Voilà donc l’économie 2.0, le nouveau modèle du travail à l’ère de l’internet. Un taylorisme aimable, équitable, horizontal, rapide, basé sur la sagesse des foules et la suppression des intermédiaires. Quel magnifique résultat en effet: un accroissement du stress susceptible de causer des maladies mentales et physiques, une surveillance permanente des performances, des salaires au plancher, une optimisation fiscale extrême. Telles sont les conclusions de diverses enquêtes parues récemment sur les conditions de travail dans les entrepôts géants d’Amazon.
«Passer dix heures et demie par jour à collecter des objets sur des étagères revient à contempler les recoins les plus obscurs de nos désirs consuméristes», résume une journaliste de The Observer qui a passé une semaine à trimer dans un centre de distribution d’Amazon en Grande-Bretagne.

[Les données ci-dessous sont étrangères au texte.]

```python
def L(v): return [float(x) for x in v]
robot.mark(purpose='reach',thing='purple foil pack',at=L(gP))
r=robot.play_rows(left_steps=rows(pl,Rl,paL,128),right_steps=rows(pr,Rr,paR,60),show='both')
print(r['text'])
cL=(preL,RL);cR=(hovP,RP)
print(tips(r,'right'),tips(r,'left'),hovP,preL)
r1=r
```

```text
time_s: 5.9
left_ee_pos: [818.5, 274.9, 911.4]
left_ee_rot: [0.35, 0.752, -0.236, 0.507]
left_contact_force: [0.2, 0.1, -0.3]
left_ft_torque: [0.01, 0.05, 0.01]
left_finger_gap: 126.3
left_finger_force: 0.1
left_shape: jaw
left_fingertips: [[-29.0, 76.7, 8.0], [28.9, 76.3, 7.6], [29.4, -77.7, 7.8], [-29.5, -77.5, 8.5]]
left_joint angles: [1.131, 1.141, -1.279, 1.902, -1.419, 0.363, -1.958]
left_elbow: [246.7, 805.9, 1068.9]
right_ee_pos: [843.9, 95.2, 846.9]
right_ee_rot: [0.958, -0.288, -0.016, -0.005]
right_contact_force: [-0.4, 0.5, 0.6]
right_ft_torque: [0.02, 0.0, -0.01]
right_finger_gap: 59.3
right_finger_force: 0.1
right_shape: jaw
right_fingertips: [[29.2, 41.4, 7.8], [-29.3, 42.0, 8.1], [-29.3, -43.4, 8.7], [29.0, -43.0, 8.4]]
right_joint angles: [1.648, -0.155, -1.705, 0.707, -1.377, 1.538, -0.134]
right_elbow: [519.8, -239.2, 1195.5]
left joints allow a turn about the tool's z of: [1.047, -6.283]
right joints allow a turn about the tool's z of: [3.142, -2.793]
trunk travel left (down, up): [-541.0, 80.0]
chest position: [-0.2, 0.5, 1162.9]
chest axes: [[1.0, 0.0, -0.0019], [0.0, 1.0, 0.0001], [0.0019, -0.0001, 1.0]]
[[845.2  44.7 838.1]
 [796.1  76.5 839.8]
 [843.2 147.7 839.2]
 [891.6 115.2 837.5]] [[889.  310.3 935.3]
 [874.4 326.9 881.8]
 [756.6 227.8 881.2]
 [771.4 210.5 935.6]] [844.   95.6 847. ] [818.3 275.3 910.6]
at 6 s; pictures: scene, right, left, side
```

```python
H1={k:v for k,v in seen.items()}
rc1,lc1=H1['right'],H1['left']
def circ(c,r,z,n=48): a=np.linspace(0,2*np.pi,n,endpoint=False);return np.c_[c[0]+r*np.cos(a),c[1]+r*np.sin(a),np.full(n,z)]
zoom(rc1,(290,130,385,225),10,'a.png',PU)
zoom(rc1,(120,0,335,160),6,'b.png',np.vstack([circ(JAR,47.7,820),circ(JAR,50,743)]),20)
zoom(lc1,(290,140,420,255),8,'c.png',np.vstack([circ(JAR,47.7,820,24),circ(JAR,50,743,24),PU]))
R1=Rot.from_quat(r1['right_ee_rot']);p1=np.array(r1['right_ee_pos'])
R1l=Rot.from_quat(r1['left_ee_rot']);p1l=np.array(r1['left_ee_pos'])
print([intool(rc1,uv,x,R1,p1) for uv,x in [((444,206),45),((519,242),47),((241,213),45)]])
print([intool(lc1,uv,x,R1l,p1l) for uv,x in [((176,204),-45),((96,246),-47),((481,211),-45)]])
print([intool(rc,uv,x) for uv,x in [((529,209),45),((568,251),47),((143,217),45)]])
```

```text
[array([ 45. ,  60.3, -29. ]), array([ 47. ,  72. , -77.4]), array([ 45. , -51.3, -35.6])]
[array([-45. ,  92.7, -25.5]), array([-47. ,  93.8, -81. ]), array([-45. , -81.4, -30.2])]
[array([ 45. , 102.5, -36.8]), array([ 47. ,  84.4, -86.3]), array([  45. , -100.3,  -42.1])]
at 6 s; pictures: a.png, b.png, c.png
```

Un journaliste de la BBC, lui aussi engagé dans un centre, conclut: «Nous sommes des machines, nous sommes des robots.» Amazon, par un bel acte manqué, confirme ce statut robotisé en faisant ces jours derniers la promotion béate de son futur mode de livraison par drone, trente minutes à peine après avoir reçu une commande. Très bien, mais qui prendra la défense des petits drones surmenés, exploités, eux-mêmes surveillés alors que leur fonction habituelle est celle de mouchards à hélices? Intelligence artificielle aidant, l’un d’entre eux nous écrira-t-il son calvaire quotidien?
On attend!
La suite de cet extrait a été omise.